El Departamento de Ciencias Sociales procuró mejorar la enseñanza de estas disciplinas, realizando esfuerzos para elevar su status en las universidades, formando a los profesores y revisando los métodos pedagógicos. Esta era la finalidad de las misiones de expertos y las mesas redondas promovidas durante toda la década de 1950. Dado que esos programas se organizaban según las regiones establecidas por la UNESCO, estas actividades favorecieron encuentros entre cientistas sociales latinoamericanos que antes no habrían podido hacerlo por falta de recursos y en este sentido colaboraron directamente en la consolidación de este circuito periférico (ver Informe SS-11, 1954; Informe SS-28, 1960). Durante la década de 1960, se creó una división dedicada a la articulación de las iniciativas regionales: la División de Desarrollo Internacional de las Ciencias Sociales (ver Organigrama. Para facilitar los intercambios entre las principales sedes de la investigación científica y las regiones que se hallaban alejadas de las mismas, se crearon entre 1947 y 1949 varios centros de cooperación científica en el Oriente Medio (El Cairo), en Asia Meridional (Nueva Delhi), en Asia del sudeste (Djakarta) y en America del sur (Montevideo). El Centro Regional para el avance de la Ciencia en América Latina (1949), desde Montevideo, inició una intensa labor propagandística y de apoyo a las comunidades científicas latinoamericanas. Consagrados en su origen únicamente a las ciencias exactas y naturales, su acción se fue extendido progresivamente a las ciencias sociales (The UNESCO Courrier, 1956: 32-33). Sin embargo, estas inciativas fueron luego superadas por centros regionales especializados, que comenzaron a proliferar, no sólo con ayuda de UNESCO sino patrocinados por otros organismos.

En 1952 se creó, bajo los auspicios de la UNESCO, el Consejo Internacional de Ciencias Sociales, como un organismo autónomo no gubernamental. Sus miembros eran dieciocho especialistas de reconocido prestigio, elegidos teniendo en cuenta la distribución geográfica y las diferentes disciplinas que se ocupan de los problemas sociales. La misión esencial del Consejo era sugerir los planes de estudio para el desarrollo de la investigación en el campo internacional y para mejorar los métodos y las técnicas utilizadas por las ciencias sociales. En esta dirección, se procuró uniformar la clasificación de las nuevas áreas del conocimiento, tanto a nivel curricular, como en las investigaciones estadísticas, en los diagnósticos estructurales, y en los informes mundiales de educación.

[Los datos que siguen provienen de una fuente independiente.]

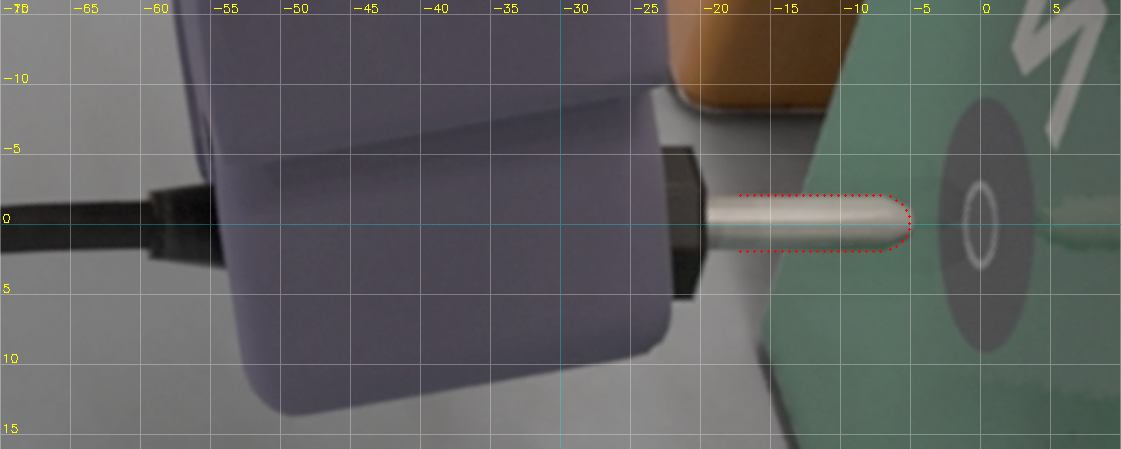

Para fines de la década de 1970, se estandarizaron nueve áreas de conocimiento: agricultura; bellas artes; ciencias naturales, ciencias sociales (incluyendo economía), derecho, humanidades, educación, ingeniería y medicina (UNESCO-PNUD, 1981).[2]

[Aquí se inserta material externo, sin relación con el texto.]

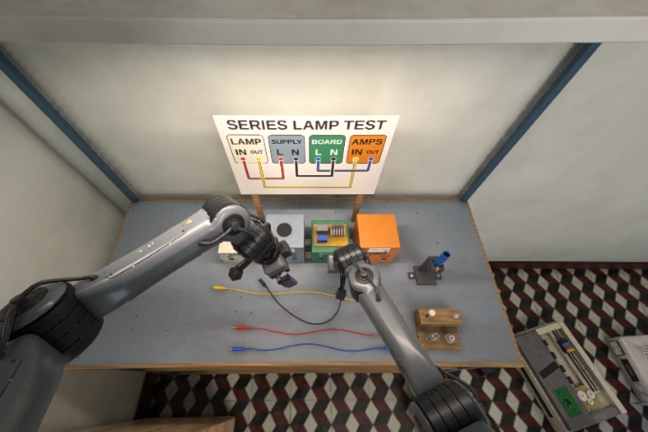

En esta misma época se fundaron los consejos científicos nacionales en América Latina: en 1950 el Instituto Nacional de Investigación Científica (INIC) en México, en 1951 el Consejo Nacional de Investigaciones (CNPq) en Brasil, en 1958, el Consejo Nacional de Investigaciones Científicas y Tecnológicas (CONICET) en Argentina. En 1963, se creó la Oficina Regional de Educación de la UNESCO para América Latina y el Caribe (OREALC) con sede en Santiago de Chile, con el propósito de apoyar a los estados miembros de la región en la definición de estrategias para el desarrollo de sus políticas educativas. Este proceso de regionalización promovido desde la UNESCO favoreció la aparición de centros académicos periféricos en algunas ciudades latinoamericanas como Buenos Aires, México, São Paulo, Santiago de Chile, como veremos enseguida.